Dos 1.515 entrevistados, 954 (63,0%) eram mulheres. A idade variou entre 40 e 84 anos, com média de 65 anos e mediana de 66. Os homens apresentaram a mediana da idade igual a 66 anos e as mulheres 65. Nos dois sexos foi maior a proporção de indivíduos de cor da pele branca, posto que 50,6% das mulheres e 58,6% dos homens se autodenominaram brancos. A maior parte da população possuía menos de oito anos de estudo, 78,4% das mulheres e 66,7% dos homens. Quanto à classificação socioeconômica, 62,8% das mulheres eram da classe econômica C, seguida por 23,0% das classes A/B e 14,2% das classes D/E. Entre os homens, 32,3% eram da classe A/B, 59,0% da classe C e apenas 8,7% das classes econômicas D/E.

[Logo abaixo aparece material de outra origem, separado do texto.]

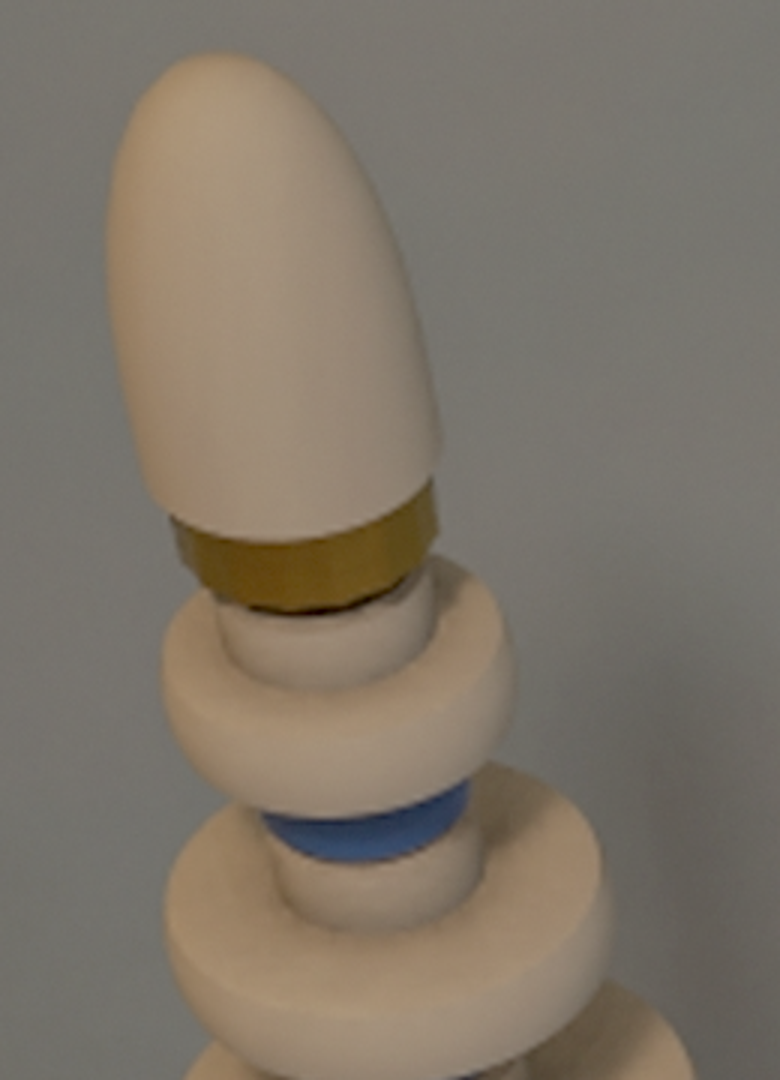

No que se refere às condições clínicas, mais da metade dos participantes do estudo receberam o diagnóstico da doença há menos de 10 anos. Desses 54,1% eram mulheres e 52,6% homens. A prevalência do uso de insulina no tratamento foi semelhante entre homens e mulheres (23,8% das mulheres e 22,8% dos homens) e a prevalência de HAS foi elevada em ambos os sexos (81,6% das mulheres e 76,% dos homens).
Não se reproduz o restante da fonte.